Logistics Giant Reports Steady Growth
Gurugram-based logistics leader Delhivery announced its financial results for the fourth quarter of the fiscal year 2025-26 today, reporting a 30 percent year-on-year revenue surge to Rs 2,850 crore. Despite the significant top-line expansion, the company’s consolidated net profit remained flat at Rs 72.3 crore, compared to Rs 72.5 crore in the same period last year, as the firm balanced aggressive volume growth with ongoing strategic investments.
Contextualizing Market Performance
Delhivery has spent the last decade establishing itself as a dominant force in India’s fragmented logistics sector. The company’s growth trajectory has been defined by rapid scaling of e-commerce parcel deliveries and the expansion of its Part Truck Load (PTL) freight services. This quarter marks a pivotal moment for the firm as it navigates the transition from a capital-intensive growth phase to an era of operational efficiency and cash flow generation.
Operational Efficiency and Volume Expansion
The core of Delhivery’s Q4 performance lies in its massive volume throughput. The company recorded 306 million express parcel shipments, representing a 72 percent increase year-on-year. Simultaneously, its PTL freight segment grew by 20 percent, handling 549,000 metric tonnes during the quarter. This volume growth has translated into significant operating leverage, as evidenced by an EBITDA increase of 79.8 percent, reaching Rs 214.2 crore.
The company’s ability to expand its EBITDA margin to 7.5 percent, up from 5.4 percent in the previous year, highlights the efficacy of its cost-control measures. Management noted that these gains were achieved despite a challenging inflationary environment, demonstrating a disciplined approach to capital expenditure and operational management.
Financial Health and Strategic Milestones
For the full fiscal year 2026, Delhivery achieved a major milestone by turning free cash flow positive, recording Rs 89 crore in cash generation. This was bolstered by a strong balance sheet, with the company reporting Rs 4,555 crore in cash and cash equivalents as of March 2026. A standout achievement for the year was the delivery of 1 billion e-commerce parcels—a volume equivalent to the company’s entire output during its first ten years of operation.

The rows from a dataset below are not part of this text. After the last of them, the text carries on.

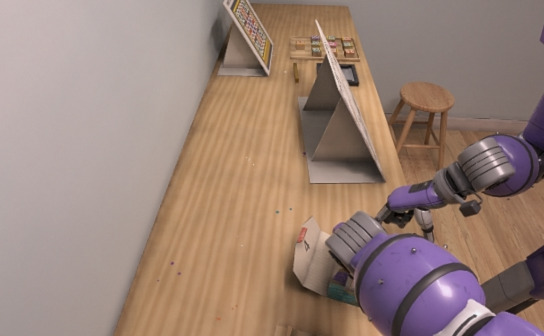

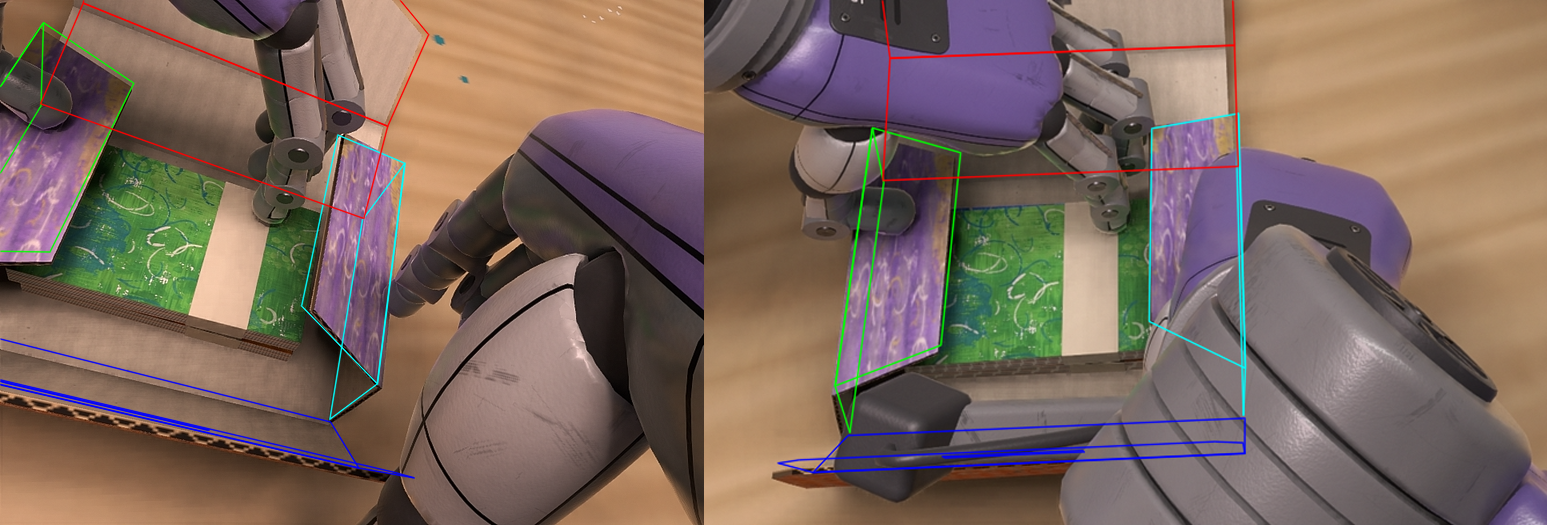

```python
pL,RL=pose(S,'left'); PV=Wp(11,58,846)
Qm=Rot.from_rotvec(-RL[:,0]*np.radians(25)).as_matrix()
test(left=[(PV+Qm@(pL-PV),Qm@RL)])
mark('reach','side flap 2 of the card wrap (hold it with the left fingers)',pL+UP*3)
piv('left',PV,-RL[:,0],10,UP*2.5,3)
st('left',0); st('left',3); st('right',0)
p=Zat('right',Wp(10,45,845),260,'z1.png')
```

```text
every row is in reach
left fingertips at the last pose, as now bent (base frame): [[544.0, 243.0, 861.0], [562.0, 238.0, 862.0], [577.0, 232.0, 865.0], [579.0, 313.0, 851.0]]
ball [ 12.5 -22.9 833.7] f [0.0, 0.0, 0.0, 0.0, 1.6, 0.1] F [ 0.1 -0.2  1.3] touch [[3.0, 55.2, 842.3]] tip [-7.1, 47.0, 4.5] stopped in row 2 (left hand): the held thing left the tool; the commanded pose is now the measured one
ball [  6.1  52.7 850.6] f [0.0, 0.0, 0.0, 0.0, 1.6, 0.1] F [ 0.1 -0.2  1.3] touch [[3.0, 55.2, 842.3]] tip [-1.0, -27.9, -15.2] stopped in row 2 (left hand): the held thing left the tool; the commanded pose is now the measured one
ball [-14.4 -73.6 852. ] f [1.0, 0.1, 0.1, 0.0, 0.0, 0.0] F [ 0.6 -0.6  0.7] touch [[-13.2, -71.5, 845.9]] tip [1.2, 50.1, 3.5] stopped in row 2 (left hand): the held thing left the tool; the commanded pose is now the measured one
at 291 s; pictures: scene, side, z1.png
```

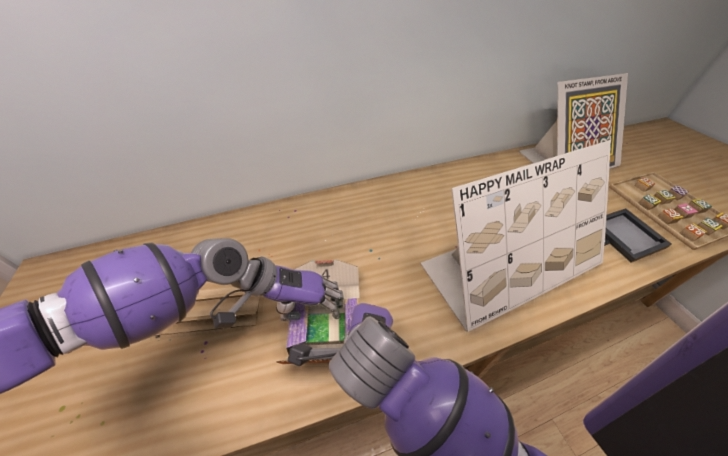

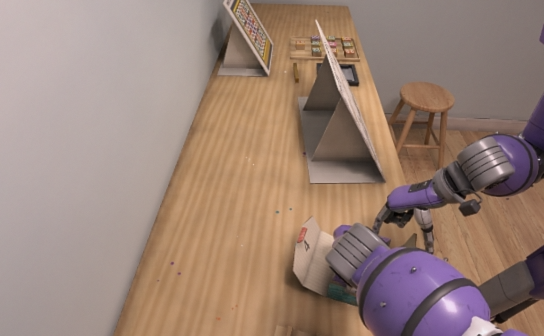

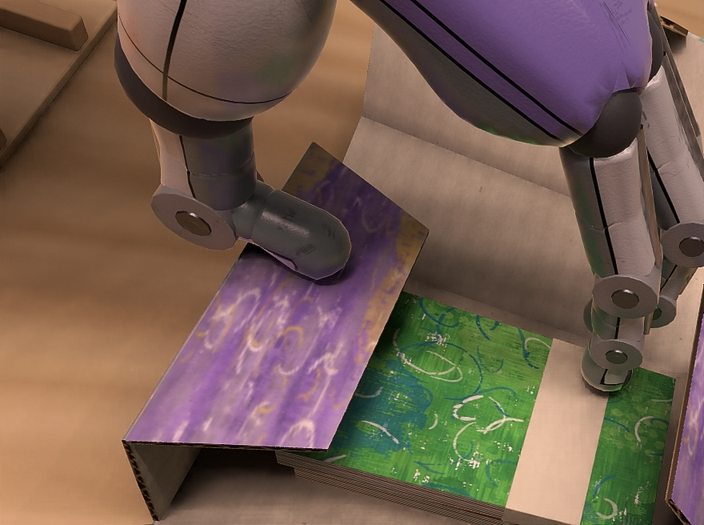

Experts point to the 16 percent Return on Invested Capital (ROIC) in the Transport business as a key indicator of long-term sustainability. By reducing capital intensity, Delhivery has successfully repositioned itself to fund further innovation in its newer business verticals without relying heavily on external debt.
Future Implications for the Logistics Sector
The shift toward free cash flow positivity signals that Delhivery is entering a more mature phase of its corporate lifecycle. For investors and industry analysts, the focus will now shift to how the company utilizes its cash reserves to maintain its competitive moat against both traditional logistics players and emerging tech-driven startups. The ability to sustain these margin improvements while scaling new business lines will be the primary metric of success in the coming quarters.
As Delhivery continues to scale its transport infrastructure, industry stakeholders will be watching for potential consolidation trends within the logistics space. The firm’s ability to maintain its current momentum will likely depend on its capacity to optimize last-mile delivery costs while scaling its industrial freight operations in an increasingly digitizing Indian economy.